Hettling Hannes, Alders David J C, Heringa Jaap, Binsl Thomas W, Groeneveld A B Johan, van Beek Johannes H G M
Centre for Integrative Bioinformatics (IBIVU), Vrije Universiteit Amsterdam, de Boelelaan 1081A, 1081 HV Amsterdam, The Netherlands.
BMC Syst Biol. 2013 Aug 21;7:82. doi: 10.1186/1752-0509-7-82.
The aerobic energy metabolism of cardiac muscle cells is of major importance for the contractile function of the heart. Because energy metabolism is very heterogeneously distributed in heart tissue, especially during coronary disease, a method to quantify metabolic fluxes in small tissue samples is desirable. Taking tissue biopsies after infusion of substrates labeled with stable carbon isotopes makes this possible in animal experiments. However, the appreciable noise level in NMR spectra of extracted tissue samples makes computational estimation of metabolic fluxes challenging and a good method to define confidence regions was not yet available.

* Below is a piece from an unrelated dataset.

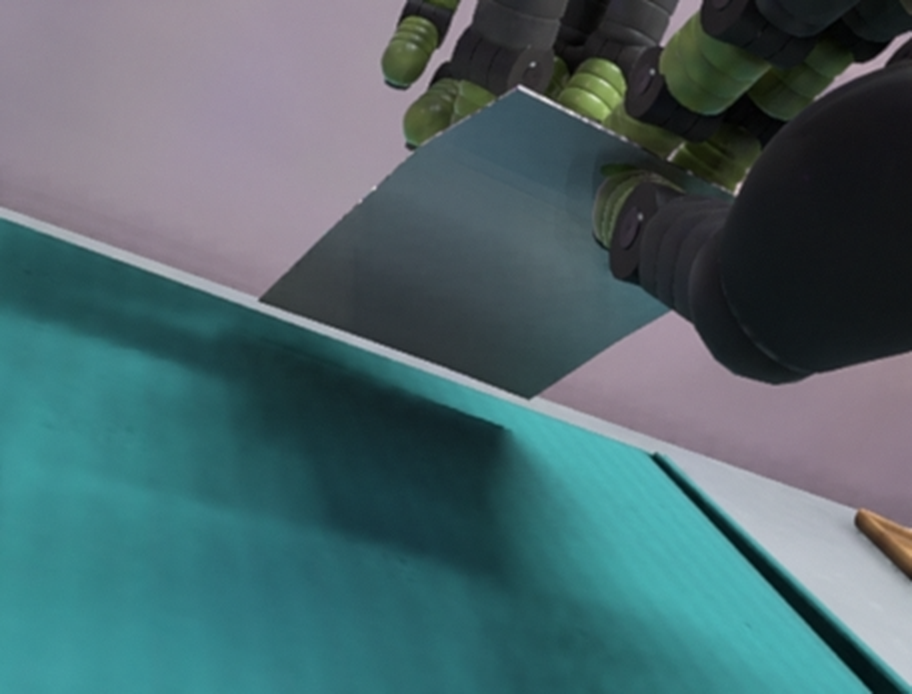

Here we present a computational analysis method for nuclear magnetic resonance (NMR) measurements of tricarboxylic acid (TCA) cycle metabolites. The method was validated using measurements on extracts of single tissue biopsies taken from porcine heart in vivo. Isotopic enrichment of glutamate was measured by NMR spectroscopy in tissue samples taken at a single time point after the timed infusion of 13C labeled substrates for the TCA cycle. The NMR intensities for glutamate were analyzed with a computational model describing carbon transitions in the TCA cycle and carbon exchange with amino acids. The model dynamics depended on five flux parameters, which were optimized to fit the NMR measurements. To determine confidence regions for the estimated fluxes, we used the Metropolis-Hastings algorithm for Markov chain Monte Carlo (MCMC) sampling to generate extensive ensembles of feasible flux combinations that describe the data within measurement precision limits. To validate our method, we compared myocardial oxygen consumption calculated from the TCA cycle flux with in vivo blood gas measurements for 38 hearts under several experimental conditions, e.g. during coronary artery narrowing.
Despite the appreciable NMR noise level, the oxygen consumption in the tissue samples, estimated from the NMR spectra, correlates with blood-gas oxygen uptake measurements for the whole heart. The MCMC method provides confidence regions for the estimated metabolic fluxes in single cardiac biopsies, taking the quantified measurement noise level and the nonlinear dependencies between parameters fully into account.
心肌细胞的有氧能量代谢对于心脏的收缩功能至关重要。由于能量代谢在心脏组织中分布非常不均匀,尤其是在冠心病期间,因此需要一种方法来量化小组织样本中的代谢通量。在输注用稳定碳同位素标记的底物后采集组织活检样本,这在动物实验中成为可能。然而,提取的组织样本的核磁共振谱中存在明显的噪声水平,这使得代谢通量的计算估计具有挑战性,并且尚未有定义置信区间的好方法。
在此,我们提出一种用于三羧酸(TCA)循环代谢物核磁共振(NMR)测量的计算分析方法。该方法通过对取自猪心脏活体的单个组织活检样本提取物进行测量来验证。在定时输注用于TCA循环的¹³C标记底物后的单个时间点采集的组织样本中,通过核磁共振光谱法测量谷氨酸的同位素富集。用描述TCA循环中碳转化以及与氨基酸碳交换的计算模型分析谷氨酸的核磁共振强度。模型动力学取决于五个通量参数,对这些参数进行优化以拟合核磁共振测量结果。为了确定估计通量的置信区间,我们使用马尔可夫链蒙特卡罗(MCMC)采样的Metropolis - Hastings算法来生成大量可行通量组合的集合,这些组合在测量精度极限内描述数据。为了验证我们的方法,我们在几种实验条件下,例如在冠状动脉狭窄期间,将根据TCA循环通量计算的心肌耗氧量与38颗心脏的活体血气测量结果进行了比较。
尽管核磁共振噪声水平明显,但从核磁共振谱估计的组织样本中的耗氧量与全心的血气氧摄取测量结果相关。MCMC方法在充分考虑量化的测量噪声水平和参数之间的非线性依赖性的情况下,为单个心脏活检中估计的代谢通量提供了置信区间。